The internet is a wondrous place: when I began publishing my blog “The Worlds I Long For” just a year ago I wanted to meet and exchange ideas with other green writers concerned for our beloved planet. As I got in touch with activists, technologists, futurists and seekers of ways to adapt to and mitigate climate change, I become acquainted with two women in particular who are especially well-versed in environmental writing and who have encouraged me on my quest.
Claude Forthomme, who has retired from the United Nations where she was Regional Representative for Europe and Central Asia and writes green fiction (as Claude Nougat), introduced me to the brave new world of Cli-Fi and Solarpunk and invited me to write an article about “Coming Together on Climate Change,” for the international internet magazine Impakter.
Mary Woodbury is a Canadian green writer and publisher whose Eco-Fiction site and Google newsgroup Ecology in Literature and the Arts are at the very hub of environmental writing.
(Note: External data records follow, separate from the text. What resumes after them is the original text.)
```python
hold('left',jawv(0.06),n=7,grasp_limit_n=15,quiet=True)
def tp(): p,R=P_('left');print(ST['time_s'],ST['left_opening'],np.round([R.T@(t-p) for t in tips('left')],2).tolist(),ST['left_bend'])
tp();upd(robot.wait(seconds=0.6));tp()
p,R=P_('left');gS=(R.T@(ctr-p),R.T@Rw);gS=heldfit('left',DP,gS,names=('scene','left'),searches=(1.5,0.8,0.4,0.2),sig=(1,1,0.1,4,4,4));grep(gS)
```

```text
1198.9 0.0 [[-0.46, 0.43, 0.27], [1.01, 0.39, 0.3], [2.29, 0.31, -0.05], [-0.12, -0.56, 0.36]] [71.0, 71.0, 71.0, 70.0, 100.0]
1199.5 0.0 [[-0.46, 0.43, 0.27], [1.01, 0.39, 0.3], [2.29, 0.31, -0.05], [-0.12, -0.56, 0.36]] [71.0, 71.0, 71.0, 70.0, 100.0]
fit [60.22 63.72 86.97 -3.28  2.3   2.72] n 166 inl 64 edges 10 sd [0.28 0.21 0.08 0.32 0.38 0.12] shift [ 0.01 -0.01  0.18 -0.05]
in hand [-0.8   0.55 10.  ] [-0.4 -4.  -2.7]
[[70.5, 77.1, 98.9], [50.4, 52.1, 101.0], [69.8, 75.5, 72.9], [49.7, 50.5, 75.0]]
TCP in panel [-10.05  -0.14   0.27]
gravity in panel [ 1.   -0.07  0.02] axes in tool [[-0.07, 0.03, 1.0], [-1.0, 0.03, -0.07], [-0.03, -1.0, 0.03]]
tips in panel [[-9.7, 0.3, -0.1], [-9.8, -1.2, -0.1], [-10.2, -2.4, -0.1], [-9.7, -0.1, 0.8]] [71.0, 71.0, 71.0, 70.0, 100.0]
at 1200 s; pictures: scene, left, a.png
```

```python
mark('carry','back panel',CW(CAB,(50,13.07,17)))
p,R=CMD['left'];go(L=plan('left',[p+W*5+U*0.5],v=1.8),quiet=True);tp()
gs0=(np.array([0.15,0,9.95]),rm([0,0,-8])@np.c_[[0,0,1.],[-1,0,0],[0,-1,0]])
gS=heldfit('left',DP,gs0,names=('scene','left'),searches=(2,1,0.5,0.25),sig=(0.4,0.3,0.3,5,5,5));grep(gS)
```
She introduced me to the concept of the Anthropocene, the Arcadian genre, and a whole community of nature writers, green novelists, and environmental innovators. Recently, she interviewed me about my Infinite Games eco-fiction series. Here is a part of our interview (you can go here for the whole thing.)
Mary: You are currently writing Infinite Games, of which the first two books are out: The Marshlanders and Fly Out of Darkness. When I began reading this series, I felt like I’d met an old friend with a story set in a type of pastoral world. The main character, who starts out young and grows older throughout the series, is a strong female who, when young, reminds me of my childhood heroes such as Scout Finch (To Kill a Mockingbird) or Anne Shirley (of Green Gables) or Juana Maria (Island of the Blue Dolphins). Finding such a heroine felt comforting. She is imaginative, strong, playful, and loyal. How did you invent this character?
Annis: About Clare–she is almost entirely autobiographical. All that playfulness and perpetual motion, eagerness to be loved amid plunges into nightmares and gloom, are based on my childhood as a cheerful little soul growing up in a cold and distant family. With maturity, I realized that historical gender norms had crippled my mother’s psyche. My understanding and forgiveness led me to develop Margaret as an affectionate and loving mother who pretends to reject Clare on order to save her from persecution as a healer’s daughter.
Mary: Well, thank you for creating the wonderful, adventurous Clare.